14 de noviembre de 2011

Valparaíso, Quinta región, Chile.


Esas calles me han visto bailar, imitar a Patti Smith, llorar, sacar fotos e irme a otra realidad mejor.


Así, de simple. Valparaíso,  en si, me calma., me acoge. Y el Cerro Concepción ha sido el sostenedor de vergonzosos arrebatos de enviar todo a la mierda.

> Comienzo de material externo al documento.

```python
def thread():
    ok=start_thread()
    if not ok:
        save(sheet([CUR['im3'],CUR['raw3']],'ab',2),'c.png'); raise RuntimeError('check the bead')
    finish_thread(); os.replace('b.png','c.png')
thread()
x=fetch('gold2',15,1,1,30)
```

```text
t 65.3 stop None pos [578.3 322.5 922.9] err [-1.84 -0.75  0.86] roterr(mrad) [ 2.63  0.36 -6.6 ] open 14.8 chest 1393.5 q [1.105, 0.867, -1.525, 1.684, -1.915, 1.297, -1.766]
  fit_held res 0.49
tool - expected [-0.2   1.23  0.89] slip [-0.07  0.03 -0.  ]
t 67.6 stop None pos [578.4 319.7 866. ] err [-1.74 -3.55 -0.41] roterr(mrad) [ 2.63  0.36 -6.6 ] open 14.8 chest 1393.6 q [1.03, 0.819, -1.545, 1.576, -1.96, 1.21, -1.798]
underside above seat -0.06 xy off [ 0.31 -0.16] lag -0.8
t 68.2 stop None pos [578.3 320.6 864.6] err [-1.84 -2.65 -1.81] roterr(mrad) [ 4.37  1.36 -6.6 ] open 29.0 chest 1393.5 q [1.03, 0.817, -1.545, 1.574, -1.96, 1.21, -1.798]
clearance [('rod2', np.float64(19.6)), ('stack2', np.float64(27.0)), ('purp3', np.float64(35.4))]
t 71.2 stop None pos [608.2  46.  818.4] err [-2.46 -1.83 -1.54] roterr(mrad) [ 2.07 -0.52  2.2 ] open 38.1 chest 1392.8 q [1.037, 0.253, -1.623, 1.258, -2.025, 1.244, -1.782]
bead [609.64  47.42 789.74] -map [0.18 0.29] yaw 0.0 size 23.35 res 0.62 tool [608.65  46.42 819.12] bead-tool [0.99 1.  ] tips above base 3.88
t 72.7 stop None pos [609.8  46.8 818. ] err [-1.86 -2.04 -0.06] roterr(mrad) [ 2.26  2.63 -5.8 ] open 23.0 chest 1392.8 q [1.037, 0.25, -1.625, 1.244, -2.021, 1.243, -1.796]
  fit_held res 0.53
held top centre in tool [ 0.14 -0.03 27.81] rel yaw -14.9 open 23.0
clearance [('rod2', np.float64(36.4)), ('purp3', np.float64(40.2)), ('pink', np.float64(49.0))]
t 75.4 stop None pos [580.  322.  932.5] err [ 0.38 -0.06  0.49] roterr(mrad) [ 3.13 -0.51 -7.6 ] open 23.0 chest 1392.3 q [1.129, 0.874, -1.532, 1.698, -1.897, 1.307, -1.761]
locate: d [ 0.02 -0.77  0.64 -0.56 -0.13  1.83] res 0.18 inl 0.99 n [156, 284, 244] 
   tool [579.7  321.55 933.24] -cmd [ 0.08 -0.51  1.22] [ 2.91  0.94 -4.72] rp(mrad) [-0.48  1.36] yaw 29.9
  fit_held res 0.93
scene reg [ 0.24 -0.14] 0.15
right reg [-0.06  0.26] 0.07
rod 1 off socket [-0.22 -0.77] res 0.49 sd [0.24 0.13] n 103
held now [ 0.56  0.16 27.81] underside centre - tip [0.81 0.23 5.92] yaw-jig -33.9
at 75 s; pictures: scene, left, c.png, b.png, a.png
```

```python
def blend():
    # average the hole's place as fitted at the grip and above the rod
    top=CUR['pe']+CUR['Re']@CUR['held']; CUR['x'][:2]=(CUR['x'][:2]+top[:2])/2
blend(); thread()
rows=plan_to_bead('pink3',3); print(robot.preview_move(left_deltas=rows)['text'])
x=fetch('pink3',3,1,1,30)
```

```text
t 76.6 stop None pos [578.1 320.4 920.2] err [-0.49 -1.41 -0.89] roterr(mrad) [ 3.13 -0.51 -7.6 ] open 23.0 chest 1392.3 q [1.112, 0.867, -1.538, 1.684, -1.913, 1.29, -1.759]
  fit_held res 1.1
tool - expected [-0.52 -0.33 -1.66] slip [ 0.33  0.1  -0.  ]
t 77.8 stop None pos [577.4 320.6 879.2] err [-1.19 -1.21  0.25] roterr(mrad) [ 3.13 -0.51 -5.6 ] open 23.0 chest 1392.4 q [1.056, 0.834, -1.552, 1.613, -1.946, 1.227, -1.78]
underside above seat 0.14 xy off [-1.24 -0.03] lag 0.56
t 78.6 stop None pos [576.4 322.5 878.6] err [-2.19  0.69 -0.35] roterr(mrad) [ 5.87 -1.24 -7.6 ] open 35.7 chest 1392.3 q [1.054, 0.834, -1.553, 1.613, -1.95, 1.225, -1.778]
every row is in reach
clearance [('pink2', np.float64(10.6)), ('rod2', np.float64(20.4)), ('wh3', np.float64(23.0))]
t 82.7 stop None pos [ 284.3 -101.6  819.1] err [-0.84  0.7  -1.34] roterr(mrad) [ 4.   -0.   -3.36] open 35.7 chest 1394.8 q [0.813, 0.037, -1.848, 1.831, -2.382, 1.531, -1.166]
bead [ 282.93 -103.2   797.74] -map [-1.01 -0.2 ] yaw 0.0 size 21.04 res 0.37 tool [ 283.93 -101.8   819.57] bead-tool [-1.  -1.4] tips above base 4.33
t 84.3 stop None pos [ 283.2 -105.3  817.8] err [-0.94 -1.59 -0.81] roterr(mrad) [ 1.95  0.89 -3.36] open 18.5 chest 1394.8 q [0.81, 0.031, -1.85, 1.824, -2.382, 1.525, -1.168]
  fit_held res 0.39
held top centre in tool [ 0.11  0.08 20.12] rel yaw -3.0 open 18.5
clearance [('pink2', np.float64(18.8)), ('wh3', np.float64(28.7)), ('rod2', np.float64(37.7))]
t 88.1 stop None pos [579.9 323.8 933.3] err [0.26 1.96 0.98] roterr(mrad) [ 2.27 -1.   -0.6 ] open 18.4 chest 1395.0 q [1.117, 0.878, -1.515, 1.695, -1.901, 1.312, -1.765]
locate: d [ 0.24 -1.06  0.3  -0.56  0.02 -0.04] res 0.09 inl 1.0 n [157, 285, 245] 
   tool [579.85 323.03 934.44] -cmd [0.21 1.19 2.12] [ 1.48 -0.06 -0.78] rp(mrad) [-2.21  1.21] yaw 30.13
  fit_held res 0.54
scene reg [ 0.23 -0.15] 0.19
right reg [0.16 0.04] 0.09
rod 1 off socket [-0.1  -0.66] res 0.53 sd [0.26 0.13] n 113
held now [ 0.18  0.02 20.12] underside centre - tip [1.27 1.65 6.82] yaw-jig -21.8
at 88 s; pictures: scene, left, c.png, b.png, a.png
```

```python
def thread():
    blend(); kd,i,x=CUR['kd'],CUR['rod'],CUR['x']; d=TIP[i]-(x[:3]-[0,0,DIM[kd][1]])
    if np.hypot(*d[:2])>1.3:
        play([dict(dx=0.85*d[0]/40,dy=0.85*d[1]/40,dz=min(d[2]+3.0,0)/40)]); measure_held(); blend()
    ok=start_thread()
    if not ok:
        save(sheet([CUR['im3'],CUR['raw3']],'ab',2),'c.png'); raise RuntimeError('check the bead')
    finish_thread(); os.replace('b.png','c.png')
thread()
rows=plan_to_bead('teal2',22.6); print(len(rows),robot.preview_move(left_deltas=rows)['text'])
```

Dicen, que el Puerto es sinónimo de lo bohemio, un espacio artístico, ese lugar con historia, la tierra revolucionaria, cuna de decisiones políticas-polémicas,
espacio con contenido, un terreno con ganas gritar.


He escuchado por ahí, también, que es una de la ciudades más importantes de un país tan "patas pa` arriba" como es Chile.


Pero, la verdad, para mi, Valparaíso es un alma con manos tangibles.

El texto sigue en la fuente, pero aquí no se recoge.